2 Ocak 1969 ….. ……:Çavuş Fazıl Düdüklü idam edildi,
6 Kasım 1971………..:Sanatkâr Hüseyin Demirci şehit edildi. 
6 Temmuz 1980 . . … :Öğretmen Mehmet Korkmaz ve üç arkadaşı şehit edildi.   
17 Şubat 1985 ............:Mahir Oktay idam edildi,                         
20 Şubat 1986……….:Yarbay Şükrü şehit edildi.                    
22 Mart 1991………..:Tarık Fuat Bayraktar Kerkük'te şehit edildi.            
7 Ocak 1994…………: Irak Millî Türkmen Partisi yöneticilerinden Ali Ömer Debbağ, şehit edildi.              
15 Haziran 1994…. ....:Tahsin Rüştü Saraçoğlu şehit edildi.          
2 Eylül 1996…………:Irak Türkmen Cephesi üyesi 34 kişi  Bağdat zindanlarına    konuldu.                     
27 Temmuz 1997 .. .. : Irak Millî Türkmen Partisi yöneticilerinden Ali Yayçılı ve Ahmed Nureddîn idam edildi.

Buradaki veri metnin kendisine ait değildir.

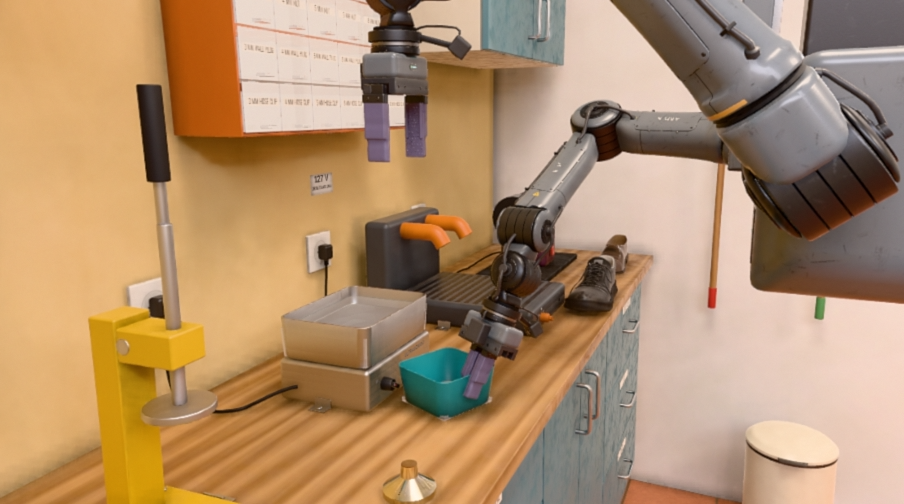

Irak Türkleri, binlerce yıllık tarihî süreç içerisinde meydana getirdikleri kültürel değerlerle Irak'ta Türk varlığı kavramını oluşturdular. Radyo ve televizyonlarımızdan yayınlanan yüzlerce türkü, Kerkük yöresinden derlenmiştir. Renkli ezgileri ile ilgi çeken horyatlar; ezilmişliğin, zulmün ve yaşama mücâdelesi veren insanların feryatlarıdır. O feryatlar, 80 yılı aşkın bir süre içerisinde defalarca katliama maruz kalmış mâsum insanların dünyaya seslenişidir.

Bir türküde şâir;

Yumdu ol ala gözlerini yar uyanır mı ?   
Canım gidiyor, firkatine can dayanır mı
Rüya mı acep hiç buna insan dayanır mı
Cananım ile vuslatımız mahşere kaldı.

Diye feryat ediyor. Bir başka türkünün sözleri de söyle;

Mezar yerinde harman olur mu?       
Kurşun yarası derman bulur mu?             
Kâzım’ı vuranda din - iman olur mu?

Evet, Irak bir katliamlar ülkesidir.